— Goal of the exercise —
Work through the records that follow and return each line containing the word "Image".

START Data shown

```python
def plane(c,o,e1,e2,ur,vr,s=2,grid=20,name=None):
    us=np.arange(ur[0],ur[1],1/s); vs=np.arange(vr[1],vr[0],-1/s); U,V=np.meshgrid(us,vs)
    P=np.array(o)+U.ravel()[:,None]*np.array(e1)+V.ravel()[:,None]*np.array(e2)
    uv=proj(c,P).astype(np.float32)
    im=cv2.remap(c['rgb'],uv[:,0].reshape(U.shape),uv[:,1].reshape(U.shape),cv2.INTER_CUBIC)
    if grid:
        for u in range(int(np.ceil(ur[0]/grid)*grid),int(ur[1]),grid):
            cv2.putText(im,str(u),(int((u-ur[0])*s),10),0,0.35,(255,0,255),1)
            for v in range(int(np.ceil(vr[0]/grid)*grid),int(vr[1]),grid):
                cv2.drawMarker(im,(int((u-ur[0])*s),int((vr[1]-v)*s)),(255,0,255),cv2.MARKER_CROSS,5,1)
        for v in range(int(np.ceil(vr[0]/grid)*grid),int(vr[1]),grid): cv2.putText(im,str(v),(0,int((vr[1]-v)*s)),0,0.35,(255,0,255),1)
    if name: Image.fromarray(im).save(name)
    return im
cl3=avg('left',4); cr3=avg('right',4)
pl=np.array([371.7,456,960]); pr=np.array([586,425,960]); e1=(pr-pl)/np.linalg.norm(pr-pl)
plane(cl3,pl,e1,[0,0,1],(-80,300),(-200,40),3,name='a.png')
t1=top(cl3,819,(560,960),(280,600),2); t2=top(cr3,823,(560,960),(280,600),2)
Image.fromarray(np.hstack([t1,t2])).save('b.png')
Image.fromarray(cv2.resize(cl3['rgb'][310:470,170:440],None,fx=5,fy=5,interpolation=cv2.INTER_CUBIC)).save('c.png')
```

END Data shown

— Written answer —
    if name: Image.fromarray(im).save(name)
Image.fromarray(np.hstack([t1,t2])).save('b.png')
Image.fromarray(cv2.resize(cl3['rgb'][310:470,170:440],None,fx=5,fy=5,interpolation=cv2.INTER_CUBIC)).save('c.png')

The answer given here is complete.